Professionally I have made some changes in my career... it was a tough decision and I thought long and hard about it. I have decided to resign as the General Manager of Tennessee Mobility. I left on good terms and I accomplished many revenue goals along with implementing several systems and processes that helped increase sales and booked service hours. I created strategic marketing innititives and executed comprehensive plans taking the company to new levels. I am happy with my accomplishments and I am ready to move forward. It was a very tough decision because I loved my job and I put my heart into the company. I realize now that I let it consume me and I started to lose myself. That is a pretty scary place to be. I believe the turning point for me if I had to pinpoint it was when I went to pick up Addison from Mother's Day Out and they didn't know who I was!! This broke my heart... my heart sank in my chest. I always wanted my girls to be proud of me for having a big job and I was so focused I lost sight of myself and what's important to me, my family. Once I got a grip and did some searching I started to remember my passion for marketing and creating full scale campaigns. I love creating projects, executing, compiling results and watching revenue grow. I really enjoying adding value in this way... so I headed out on an interview journey. I was extremely lucky and fell in love with 2 companies right away. One I was able to consult with and create a 2 year digital strategy along with several events. I analyzed their current strategies and created new content. I had an opportunity to design, write and create an entire special section focused entirely around spring fashions.  I was thrilled to be a part of it and I can't wait to see it published!

I started my new role this week as a Marketing Manager for what seems to be an awesome company with amazing people. I have really enjoyed everyone I have met so far and I am really looking forward to the changes that are coming along for me & my family. I plan to get back into updating my blog more often so I will include more details soon. This week has been company training and so far I feel great about my decision.

Wednesday, July 11, 2012

A conversation with our little Addison..

Tonight was an amazing night in the Haston household. I only left a half hour late from work today, which is technically early for me. I had plans to have an early dinner and take Charlie to get he school supply list. The night doesn't work out like I had intend and I am ok with this... When I pulled up the kids were outside visiting with a 13 year old neighbor kid whom they adore. Scott went to go help mow an elderly women's yard which delayed dinner. I know I can't be upset about him doing the right thing.
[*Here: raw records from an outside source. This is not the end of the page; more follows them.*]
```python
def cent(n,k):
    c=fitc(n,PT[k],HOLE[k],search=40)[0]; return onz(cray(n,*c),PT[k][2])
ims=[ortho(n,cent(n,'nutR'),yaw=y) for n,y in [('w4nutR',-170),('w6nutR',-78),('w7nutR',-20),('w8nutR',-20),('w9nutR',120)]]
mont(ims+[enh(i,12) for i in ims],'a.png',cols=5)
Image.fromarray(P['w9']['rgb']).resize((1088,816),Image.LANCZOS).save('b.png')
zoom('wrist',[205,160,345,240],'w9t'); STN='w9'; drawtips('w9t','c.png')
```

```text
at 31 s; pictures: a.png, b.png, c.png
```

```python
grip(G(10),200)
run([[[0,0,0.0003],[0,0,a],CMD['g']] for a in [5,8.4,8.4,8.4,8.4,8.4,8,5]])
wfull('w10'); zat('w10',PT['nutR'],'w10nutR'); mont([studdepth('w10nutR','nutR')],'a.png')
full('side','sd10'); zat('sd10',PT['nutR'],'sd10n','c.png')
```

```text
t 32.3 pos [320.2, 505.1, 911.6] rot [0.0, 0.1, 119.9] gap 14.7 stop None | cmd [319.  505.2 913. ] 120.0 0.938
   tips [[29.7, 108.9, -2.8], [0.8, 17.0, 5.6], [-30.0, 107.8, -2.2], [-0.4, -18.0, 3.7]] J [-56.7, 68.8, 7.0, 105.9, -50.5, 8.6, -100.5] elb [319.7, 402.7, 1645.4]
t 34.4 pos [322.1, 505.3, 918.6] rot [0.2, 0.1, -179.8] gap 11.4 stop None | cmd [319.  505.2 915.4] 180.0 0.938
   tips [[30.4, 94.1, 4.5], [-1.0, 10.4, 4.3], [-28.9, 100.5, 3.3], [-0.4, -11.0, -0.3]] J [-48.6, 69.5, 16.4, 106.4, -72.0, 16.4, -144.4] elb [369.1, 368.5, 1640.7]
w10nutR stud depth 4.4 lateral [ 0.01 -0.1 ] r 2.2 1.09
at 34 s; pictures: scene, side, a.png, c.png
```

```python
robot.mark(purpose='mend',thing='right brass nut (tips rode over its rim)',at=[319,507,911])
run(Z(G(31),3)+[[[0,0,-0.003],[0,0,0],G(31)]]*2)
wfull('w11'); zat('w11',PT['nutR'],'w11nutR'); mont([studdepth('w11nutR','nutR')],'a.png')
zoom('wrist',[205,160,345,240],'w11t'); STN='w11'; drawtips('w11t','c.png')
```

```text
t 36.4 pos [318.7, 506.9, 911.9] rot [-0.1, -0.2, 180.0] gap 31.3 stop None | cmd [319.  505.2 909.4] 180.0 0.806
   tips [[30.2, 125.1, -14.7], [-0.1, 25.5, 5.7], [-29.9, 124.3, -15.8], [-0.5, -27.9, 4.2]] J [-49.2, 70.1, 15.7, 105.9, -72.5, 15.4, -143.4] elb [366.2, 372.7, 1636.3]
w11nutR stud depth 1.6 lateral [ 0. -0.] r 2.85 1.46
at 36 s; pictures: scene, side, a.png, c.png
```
Ok so now to the conversation with Addison... Charlie Mae at this point is throwing a big fit for being in trouble after she pushes Addison down because she was 'in her way.' Charlie is in the hall way crying and busy being mad when Addison walks over and says 'why you crying Charlie?' Charlie yells back, 'go away Addison!' And sweet little Addison doesn't miss a beat and yells back, 'no, I'm your sister! I not go away!'Charlie says again 'go away Addison I don't wanna see you.' Addison says 'no I'm being nice, why you cry?.' The whole conversation was just adorable...
Later that night I go to put Addison to bed and she tells me she really isn't ready for bed but will pick out her story. After 5 minutes of convincing her not to read the same Easter book I've read for 4 nights straight she picks Cinderella. She says to me, 'how bout Cinderella? It's a story about Cinderella!' I laugh and say of course. I put her in bed and as I'm reading this story, I'm about half way at this point and she says to me, 'I have a story about the beauty and the beast.' These are the moments that make it all worth it! I love these 2 girls!